As shown in Figure 7, NiCo-MOF were prepared by the ultra-fast microwave method: 1.14 g CoCl₂·6H₂O, 1.14 g NiCl₂·6H₂O, and 0.7 g H₃BTC were dissolved into 200 mL of mixed solution, in which the volume ratio of DMF to ethylene glycol was 1:1. The mixture was then stirred for an additional hour until it formed a homogenous solution. After this, the combination was placed in a microwave oven (PANASONIC NN-GF352 M, 2450 MHz, Shanghai, China), where it was heated for 210 s at a power of 600 W. The suspension was filtered, then alternately cleaned with DMF and deionized water until the filtrate was colorless for a long time. Then, the collected product was transferred to a vacuum oven, drying for 12 h at 80 °C and named NiCo-MOF. Aside from this, a series of NiCo-MOFs with different variables were created under similar procedures.

The following procedure was employed to prepare the working electrodes: nickel foam (1 × 1 cm²) was used as the collector fluid of working electrode, the acetylene black as a conductive agent, and the PVDF particles were dissolved in NMP as a PVDF adhesive solution. First, the synthesized electrode material (NiCo-MOF) was combined with PVDF and acetylene black at a 1:1:8 mass ratio, and the resulting slurry was then evenly coated onto the nickel foam and allowed to dry for 24 h at 80 °C. About 0.8 to 1.0 mg/cm² of the active substance was coated on the nickel foams, and finally, the electrodes were pressed by a tablet press.

3.3. Characterization

The Fourier transform infrared spectrum (FT-IR) method, using a THERMO FISHER NICOLET 6700 from USA, was used to measure the functional groups of the NiCo-MOF. The crystal structure of the NiCO-MOF was analyzed using X-Ray Diffraction (XRD) with a Rigaku ULTIMAIV from Japan. The morphologies of the NiCo-MOFs prepared under different conditions were collected by a scanning electron microscope (SEM, Hitachi-SU-8100, Tokyo, Japan). The composition and valence state of the samples were measured by X-ray photoelectron spectroscopy (XPS, ESCALAB 250XI, Waltham, MA, USA). The transmission electron microscopy (TEM) and energy dispersive spectrum (EDS) were analyzed using a TECNAI G2 F30 from USA.

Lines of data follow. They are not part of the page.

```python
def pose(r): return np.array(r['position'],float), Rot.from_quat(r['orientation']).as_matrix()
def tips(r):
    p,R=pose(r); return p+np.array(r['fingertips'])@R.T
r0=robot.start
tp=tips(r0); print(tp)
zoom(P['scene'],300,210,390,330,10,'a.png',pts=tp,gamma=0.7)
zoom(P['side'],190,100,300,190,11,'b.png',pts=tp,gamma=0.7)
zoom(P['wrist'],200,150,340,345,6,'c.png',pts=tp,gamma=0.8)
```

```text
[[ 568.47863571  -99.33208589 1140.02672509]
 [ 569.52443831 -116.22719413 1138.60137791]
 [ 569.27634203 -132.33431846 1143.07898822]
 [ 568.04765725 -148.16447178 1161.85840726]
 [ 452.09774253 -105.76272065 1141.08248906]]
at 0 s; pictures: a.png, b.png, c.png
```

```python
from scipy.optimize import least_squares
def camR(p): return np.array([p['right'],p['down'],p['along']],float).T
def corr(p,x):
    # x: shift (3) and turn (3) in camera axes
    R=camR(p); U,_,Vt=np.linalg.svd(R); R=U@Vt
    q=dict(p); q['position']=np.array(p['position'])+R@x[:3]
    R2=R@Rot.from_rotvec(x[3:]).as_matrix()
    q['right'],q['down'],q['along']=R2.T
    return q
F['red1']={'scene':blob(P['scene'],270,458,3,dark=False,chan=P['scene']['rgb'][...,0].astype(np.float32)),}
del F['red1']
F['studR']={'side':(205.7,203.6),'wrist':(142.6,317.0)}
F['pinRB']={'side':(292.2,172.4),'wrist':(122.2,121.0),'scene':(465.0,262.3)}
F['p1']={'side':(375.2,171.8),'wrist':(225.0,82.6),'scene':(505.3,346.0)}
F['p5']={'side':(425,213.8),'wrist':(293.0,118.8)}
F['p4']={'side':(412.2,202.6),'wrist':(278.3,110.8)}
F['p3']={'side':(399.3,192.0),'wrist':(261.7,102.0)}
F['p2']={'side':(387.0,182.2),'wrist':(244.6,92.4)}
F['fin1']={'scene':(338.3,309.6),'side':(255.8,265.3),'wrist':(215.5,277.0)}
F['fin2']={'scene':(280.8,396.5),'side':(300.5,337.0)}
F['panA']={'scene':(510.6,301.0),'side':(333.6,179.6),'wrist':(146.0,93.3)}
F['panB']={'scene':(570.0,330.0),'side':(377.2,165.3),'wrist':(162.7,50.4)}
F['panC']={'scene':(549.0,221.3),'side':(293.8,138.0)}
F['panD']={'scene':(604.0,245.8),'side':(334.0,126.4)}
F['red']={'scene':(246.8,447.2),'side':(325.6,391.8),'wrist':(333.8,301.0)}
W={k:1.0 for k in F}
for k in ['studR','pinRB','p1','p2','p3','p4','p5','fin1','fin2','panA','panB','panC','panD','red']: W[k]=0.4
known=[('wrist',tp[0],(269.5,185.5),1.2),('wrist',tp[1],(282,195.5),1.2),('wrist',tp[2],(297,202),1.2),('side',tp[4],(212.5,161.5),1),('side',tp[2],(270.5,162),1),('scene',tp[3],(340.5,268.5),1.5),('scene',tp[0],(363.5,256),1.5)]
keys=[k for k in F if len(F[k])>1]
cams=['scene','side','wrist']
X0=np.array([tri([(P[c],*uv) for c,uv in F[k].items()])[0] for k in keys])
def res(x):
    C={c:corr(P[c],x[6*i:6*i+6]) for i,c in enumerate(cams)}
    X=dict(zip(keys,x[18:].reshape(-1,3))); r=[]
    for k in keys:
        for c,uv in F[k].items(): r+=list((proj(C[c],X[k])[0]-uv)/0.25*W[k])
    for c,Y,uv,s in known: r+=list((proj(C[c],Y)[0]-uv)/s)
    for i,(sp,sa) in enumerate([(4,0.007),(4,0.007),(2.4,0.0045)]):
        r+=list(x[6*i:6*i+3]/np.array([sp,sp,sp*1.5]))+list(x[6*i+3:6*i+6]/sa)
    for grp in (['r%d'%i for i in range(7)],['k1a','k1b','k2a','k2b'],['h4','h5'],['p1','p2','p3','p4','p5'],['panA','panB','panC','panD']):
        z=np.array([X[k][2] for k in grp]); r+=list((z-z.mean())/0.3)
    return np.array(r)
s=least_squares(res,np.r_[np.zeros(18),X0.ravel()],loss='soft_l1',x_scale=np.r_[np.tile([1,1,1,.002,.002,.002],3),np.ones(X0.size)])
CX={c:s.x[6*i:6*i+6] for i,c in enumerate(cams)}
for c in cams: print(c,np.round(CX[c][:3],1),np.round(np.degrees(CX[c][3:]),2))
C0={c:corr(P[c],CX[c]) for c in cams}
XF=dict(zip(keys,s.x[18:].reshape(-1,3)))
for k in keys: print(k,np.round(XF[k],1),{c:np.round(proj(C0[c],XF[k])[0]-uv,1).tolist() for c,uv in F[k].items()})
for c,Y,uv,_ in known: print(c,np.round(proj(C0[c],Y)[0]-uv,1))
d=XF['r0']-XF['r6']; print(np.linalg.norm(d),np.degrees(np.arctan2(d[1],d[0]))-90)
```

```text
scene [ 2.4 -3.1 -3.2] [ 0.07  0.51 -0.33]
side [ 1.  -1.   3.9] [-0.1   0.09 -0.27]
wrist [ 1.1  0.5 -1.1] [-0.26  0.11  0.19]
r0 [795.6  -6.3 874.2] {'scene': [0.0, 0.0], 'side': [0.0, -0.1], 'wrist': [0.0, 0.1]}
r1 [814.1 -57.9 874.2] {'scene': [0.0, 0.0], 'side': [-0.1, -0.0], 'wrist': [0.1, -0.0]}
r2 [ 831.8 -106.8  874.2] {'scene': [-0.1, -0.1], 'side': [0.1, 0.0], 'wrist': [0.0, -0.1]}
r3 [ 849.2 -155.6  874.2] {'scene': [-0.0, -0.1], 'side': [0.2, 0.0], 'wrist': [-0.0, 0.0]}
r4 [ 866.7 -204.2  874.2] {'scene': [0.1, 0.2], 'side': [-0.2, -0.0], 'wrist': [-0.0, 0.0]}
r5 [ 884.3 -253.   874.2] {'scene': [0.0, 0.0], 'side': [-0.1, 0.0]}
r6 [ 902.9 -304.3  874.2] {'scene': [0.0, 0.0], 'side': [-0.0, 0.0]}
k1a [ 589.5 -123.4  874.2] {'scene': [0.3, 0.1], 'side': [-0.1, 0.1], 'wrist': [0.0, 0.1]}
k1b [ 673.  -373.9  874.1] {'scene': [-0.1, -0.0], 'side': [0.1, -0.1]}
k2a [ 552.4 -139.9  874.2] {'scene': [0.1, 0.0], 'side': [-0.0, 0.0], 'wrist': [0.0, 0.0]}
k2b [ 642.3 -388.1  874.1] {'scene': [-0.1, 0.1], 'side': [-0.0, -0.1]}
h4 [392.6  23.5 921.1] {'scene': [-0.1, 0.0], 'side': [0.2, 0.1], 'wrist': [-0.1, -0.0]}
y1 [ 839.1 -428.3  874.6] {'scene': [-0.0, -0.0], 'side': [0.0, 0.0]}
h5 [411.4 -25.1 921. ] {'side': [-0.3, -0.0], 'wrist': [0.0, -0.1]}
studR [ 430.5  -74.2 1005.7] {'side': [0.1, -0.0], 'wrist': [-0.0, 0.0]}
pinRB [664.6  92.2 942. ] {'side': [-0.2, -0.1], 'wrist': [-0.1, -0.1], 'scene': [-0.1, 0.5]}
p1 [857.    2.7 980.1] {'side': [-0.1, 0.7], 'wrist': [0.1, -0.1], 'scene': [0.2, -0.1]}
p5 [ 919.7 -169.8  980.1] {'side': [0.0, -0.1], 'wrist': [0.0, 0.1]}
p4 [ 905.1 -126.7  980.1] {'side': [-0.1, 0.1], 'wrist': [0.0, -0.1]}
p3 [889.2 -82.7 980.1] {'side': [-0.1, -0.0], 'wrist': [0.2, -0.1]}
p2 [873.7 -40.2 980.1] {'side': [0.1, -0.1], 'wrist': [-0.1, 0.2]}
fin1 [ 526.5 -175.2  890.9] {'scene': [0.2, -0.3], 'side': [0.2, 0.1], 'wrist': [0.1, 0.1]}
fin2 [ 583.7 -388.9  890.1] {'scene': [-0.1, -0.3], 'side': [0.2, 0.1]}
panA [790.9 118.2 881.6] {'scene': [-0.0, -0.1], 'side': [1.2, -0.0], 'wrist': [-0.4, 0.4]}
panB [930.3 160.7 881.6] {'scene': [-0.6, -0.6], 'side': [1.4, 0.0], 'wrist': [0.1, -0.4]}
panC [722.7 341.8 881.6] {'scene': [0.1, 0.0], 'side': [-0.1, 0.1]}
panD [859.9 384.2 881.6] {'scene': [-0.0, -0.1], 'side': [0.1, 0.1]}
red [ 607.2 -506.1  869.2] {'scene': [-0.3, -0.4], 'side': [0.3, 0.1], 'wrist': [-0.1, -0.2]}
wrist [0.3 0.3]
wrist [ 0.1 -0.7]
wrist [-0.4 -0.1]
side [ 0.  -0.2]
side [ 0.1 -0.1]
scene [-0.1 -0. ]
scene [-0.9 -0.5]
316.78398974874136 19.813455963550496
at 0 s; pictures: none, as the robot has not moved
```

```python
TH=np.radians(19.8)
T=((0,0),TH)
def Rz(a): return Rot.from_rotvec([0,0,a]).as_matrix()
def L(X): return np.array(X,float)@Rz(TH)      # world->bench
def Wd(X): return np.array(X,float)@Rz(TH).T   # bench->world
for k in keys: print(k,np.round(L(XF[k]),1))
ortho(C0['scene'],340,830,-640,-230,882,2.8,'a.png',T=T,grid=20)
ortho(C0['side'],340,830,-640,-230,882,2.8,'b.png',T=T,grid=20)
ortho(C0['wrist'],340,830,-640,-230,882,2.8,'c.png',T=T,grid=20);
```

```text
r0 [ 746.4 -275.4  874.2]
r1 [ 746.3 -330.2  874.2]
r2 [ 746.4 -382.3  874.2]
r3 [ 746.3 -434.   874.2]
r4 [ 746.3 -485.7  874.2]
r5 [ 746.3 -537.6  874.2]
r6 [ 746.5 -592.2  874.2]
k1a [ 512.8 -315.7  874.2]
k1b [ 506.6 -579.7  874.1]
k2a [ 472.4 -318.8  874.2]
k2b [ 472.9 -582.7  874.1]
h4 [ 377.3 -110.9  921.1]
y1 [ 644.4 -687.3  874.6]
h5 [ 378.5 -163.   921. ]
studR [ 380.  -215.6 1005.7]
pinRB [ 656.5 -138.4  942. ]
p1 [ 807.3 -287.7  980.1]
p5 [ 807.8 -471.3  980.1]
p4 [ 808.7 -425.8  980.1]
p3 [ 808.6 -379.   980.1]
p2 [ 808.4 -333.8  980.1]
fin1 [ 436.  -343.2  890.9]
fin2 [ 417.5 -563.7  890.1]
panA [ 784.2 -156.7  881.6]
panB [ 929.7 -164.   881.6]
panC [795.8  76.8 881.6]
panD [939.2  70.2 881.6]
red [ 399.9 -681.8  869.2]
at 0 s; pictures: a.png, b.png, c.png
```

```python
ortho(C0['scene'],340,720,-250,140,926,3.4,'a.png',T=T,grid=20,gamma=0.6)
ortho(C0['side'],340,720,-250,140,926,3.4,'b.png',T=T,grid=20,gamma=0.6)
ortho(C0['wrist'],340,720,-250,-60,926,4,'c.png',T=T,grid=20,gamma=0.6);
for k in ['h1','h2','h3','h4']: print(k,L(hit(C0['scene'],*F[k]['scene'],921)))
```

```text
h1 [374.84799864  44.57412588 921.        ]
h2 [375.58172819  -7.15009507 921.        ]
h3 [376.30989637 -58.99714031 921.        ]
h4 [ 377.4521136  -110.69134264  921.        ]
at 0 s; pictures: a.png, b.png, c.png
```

The electrochemical performance of the NiCo-MOFs was examined by applying a CHI660E electrochemical workstation in 2 M KOH electrolyte. In a three-electrode system, the NiCo-MOF electrodes were employed as the working electrodes; platinum electrodes and Hg/HgO electrodes were used as counter electrodes and reference electrodes, respectively. The cyclic voltammetry (CV) curves scanned across 0 to 0.7 V, and electrochemical impedance spectral (EIS) measurements were conducted in the frequency range of 100 khz–1 hz; the galvanostatic charge–discharge (GCD) was recorded from 1 to 10 A g⁻¹, and their specific values were calculated according to the following equation:

$$C=\frac{I\Delta t}{m\Delta V}$$

(4)

where C represents the specific capacitance (F/g), m represents the mass of the active material (mg), Δt represents the discharge time (s), ΔV represents the potential window (V), and I represents the charge/discharge current (A).

4. Conclusions

In summary, nano-spherical NiCo-MOF was successfully prepared using the ultra-fast microwave method. The optimum electrochemical performance of the NiCo-MOF was achieved by adjusting the microwave power and reaction time. With the microwave power set at 600 W and the microwave time at 210 s, the NiCo-MOF electrode showed the highest specific capacity (1348 F/g at 1 A/g), as well as an excellent rate capability (86.1% capacity retention rate at 10 A g⁻¹) and cyclic stability (60% capacity retention rate over 2000 cycles at 10 A/g). Besides this, the electrochemical performance of the asymmetric supercapacitor devices were investigated in detail; the asymmetric supercapacitor based on NiCo-MOF as the positive electrode and activated carbon as the negative electrode exhibited an excellent energy density of 46.6 Wh/kg and power density of 8000 W/kg. These results can further expand the applications for amorphous NiCo-MOF materials in supercapacitors.